A Comissão de Constituição e
Justiça do Senado aprovou anteontem um projeto de lei com
inovações positivas nessa questão. Passa-se a exigir, por exemplo, que sejam mais fundamentados os pedidos de quebra de sigilo telefônico feitos pela polícia.
Consideram-se inutilizáveis, no
processo, os registros de conversas entre o suspeito e seu advogado. Penas severas são previstas
ao servidor público responsável
por escutas clandestinas.
Se o projeto for à frente, vão
aumentar em detalhamento as
normas destinadas a reger o assunto, datadas de 1996. Ao mesmo tempo, não se trata de diminuir o alcance de um recurso investigativo indispensável, num
ambiente em que a sofisticação
do crime desafia como nunca o
engenho das forças da lei.
Também o CNJ (Conselho Nacional de Justiça) tratou de regulamentar os procedimentos a serem seguidos pelas autoridades
na realização de escutas telefônicas. O órgão estipulou diversas
normatizações de ordem técnica
que, embora incapazes de prevenir eventuais ações desmedidas
de um juiz de primeira instância,
obrigam-no a embasar circunstanciadamente a sua decisão.
Num único aspecto, entretanto, o CNJ incorre no risco de ingerência sobre decisões judiciais.
Ele determinou que todo magistrado deverá informar mensalmente a quantidade de interceptações telefônicas que autorizou.
O perigo, a ser evitado, é essa medida degenerar numa espécie de
supervisão estatística, lançando
uma sombra de desconfiança sobre os magistrados que mais ordenam quebra de sigilo.
Abusiva ou não, a decisão individual de um magistrado é soberana. Se for o caso de responsabilizá-lo por erros cometidos, eis
algo que pode ocorrer apenas "a
posteriori", num devido processo legal.
O Conselho Nacional de Justiça tem atribuições puramente
administrativas. A tabulação numérica dos grampos, portanto,
poderá ser usada legitimamente
apenas para constituir um banco
de dados -o que, de resto, contribuirá para tornar mais transparentes os atos da Justiça.

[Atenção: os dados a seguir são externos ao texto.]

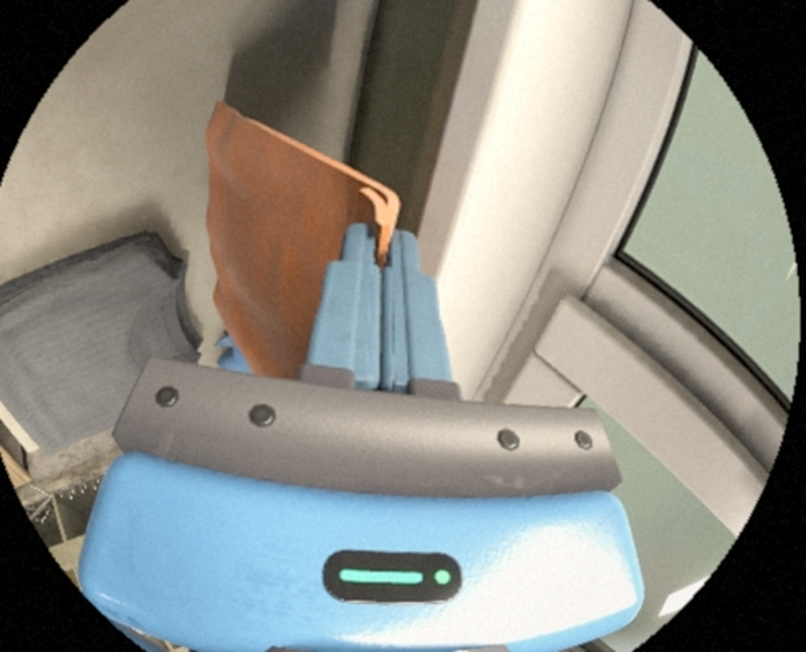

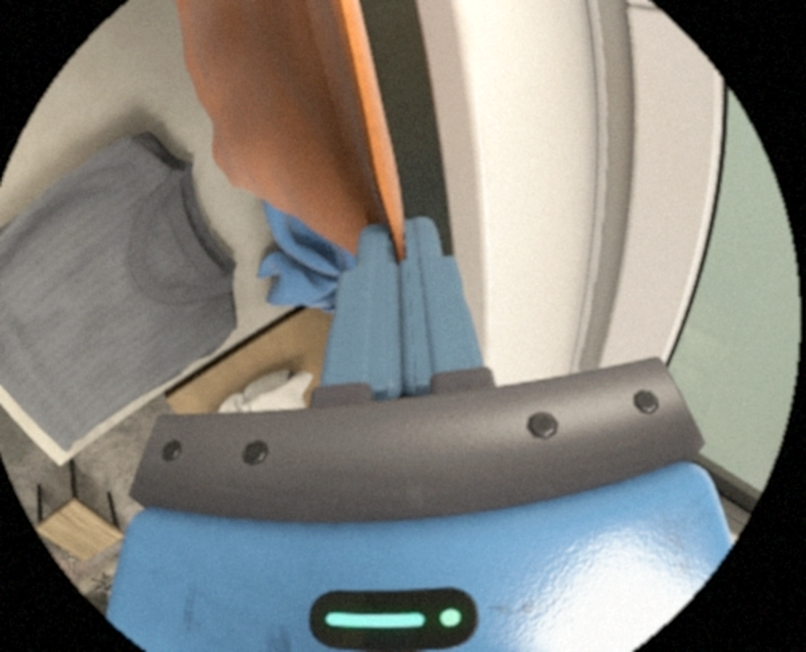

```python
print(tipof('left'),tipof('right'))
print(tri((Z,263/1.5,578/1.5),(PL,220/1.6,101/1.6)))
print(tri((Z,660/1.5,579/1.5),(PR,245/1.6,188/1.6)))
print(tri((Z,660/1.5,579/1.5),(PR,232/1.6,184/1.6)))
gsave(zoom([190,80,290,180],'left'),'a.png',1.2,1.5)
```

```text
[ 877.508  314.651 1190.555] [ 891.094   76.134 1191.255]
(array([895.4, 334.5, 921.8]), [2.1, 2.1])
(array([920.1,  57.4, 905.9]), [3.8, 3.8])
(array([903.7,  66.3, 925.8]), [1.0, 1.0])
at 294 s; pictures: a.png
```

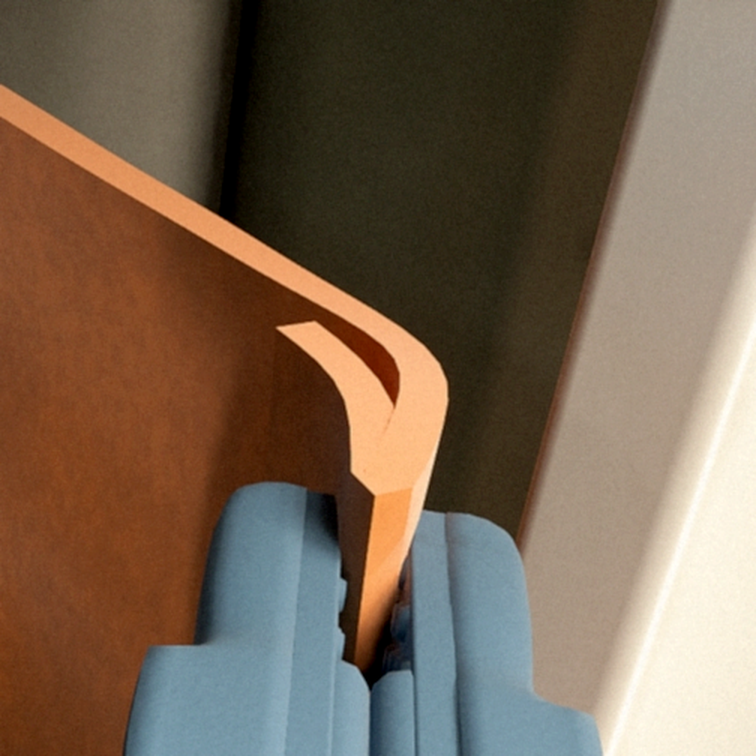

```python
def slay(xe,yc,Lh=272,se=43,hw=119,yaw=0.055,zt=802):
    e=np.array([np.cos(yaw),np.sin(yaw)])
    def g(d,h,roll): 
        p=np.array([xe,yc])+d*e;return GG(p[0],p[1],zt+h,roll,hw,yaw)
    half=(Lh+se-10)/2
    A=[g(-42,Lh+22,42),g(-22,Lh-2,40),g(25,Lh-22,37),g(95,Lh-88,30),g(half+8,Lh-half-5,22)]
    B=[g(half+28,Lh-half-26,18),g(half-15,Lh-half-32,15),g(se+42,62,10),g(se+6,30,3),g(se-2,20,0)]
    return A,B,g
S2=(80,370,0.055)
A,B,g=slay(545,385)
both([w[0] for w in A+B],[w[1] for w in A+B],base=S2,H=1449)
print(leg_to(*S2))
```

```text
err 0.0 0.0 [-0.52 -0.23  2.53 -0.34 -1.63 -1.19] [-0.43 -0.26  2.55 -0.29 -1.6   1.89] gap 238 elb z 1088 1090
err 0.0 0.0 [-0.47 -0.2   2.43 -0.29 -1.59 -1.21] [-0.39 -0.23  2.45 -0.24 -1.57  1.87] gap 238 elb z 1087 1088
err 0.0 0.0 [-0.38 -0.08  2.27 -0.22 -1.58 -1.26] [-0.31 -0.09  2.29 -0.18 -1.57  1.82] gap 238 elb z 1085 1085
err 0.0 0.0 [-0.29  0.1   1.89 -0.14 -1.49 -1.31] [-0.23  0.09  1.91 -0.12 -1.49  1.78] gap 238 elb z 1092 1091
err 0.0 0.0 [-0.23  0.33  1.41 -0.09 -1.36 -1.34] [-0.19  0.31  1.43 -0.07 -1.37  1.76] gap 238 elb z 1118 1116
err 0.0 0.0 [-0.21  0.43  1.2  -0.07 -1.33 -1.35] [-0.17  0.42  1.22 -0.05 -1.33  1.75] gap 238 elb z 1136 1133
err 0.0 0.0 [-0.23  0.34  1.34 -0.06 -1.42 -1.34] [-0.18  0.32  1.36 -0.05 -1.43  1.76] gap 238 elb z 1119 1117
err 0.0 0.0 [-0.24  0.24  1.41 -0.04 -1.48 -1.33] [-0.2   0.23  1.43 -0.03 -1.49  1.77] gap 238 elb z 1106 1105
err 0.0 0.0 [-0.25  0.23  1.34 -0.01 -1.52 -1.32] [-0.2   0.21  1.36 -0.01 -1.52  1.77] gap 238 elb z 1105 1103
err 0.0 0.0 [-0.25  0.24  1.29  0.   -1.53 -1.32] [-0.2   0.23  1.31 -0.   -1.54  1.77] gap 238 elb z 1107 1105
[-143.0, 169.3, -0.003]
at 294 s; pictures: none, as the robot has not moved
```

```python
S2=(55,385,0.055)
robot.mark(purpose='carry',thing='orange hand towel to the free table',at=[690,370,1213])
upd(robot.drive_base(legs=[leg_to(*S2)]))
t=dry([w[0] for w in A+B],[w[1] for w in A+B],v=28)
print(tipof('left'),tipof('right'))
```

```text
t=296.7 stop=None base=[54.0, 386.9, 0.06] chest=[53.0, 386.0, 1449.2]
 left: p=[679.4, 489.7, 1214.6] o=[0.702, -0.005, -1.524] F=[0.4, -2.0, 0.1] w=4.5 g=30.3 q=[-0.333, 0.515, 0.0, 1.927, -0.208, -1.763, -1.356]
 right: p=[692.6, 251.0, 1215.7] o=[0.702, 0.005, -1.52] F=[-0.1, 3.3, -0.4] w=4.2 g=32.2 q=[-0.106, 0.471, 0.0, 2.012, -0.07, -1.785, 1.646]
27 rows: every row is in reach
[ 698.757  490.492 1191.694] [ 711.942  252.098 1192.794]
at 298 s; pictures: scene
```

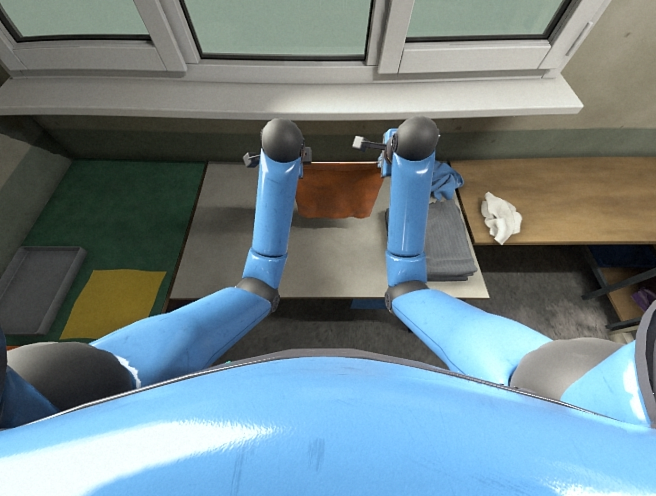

Controlar ao máximo o poder
das autoridades é uma preocupação que deve ser constante no
Brasil. A investigação de criminosos e o combate à impunidade
no país não podem ter como custo o desrespeito generalizado a
garantias fundamentais, como o
direito à privacidade. Chegou a
hora, portanto, de reformar a legislação frouxa que hoje confere
a servidores inconseqüentes um
grau de arbítrio incompatível
com a Constituição.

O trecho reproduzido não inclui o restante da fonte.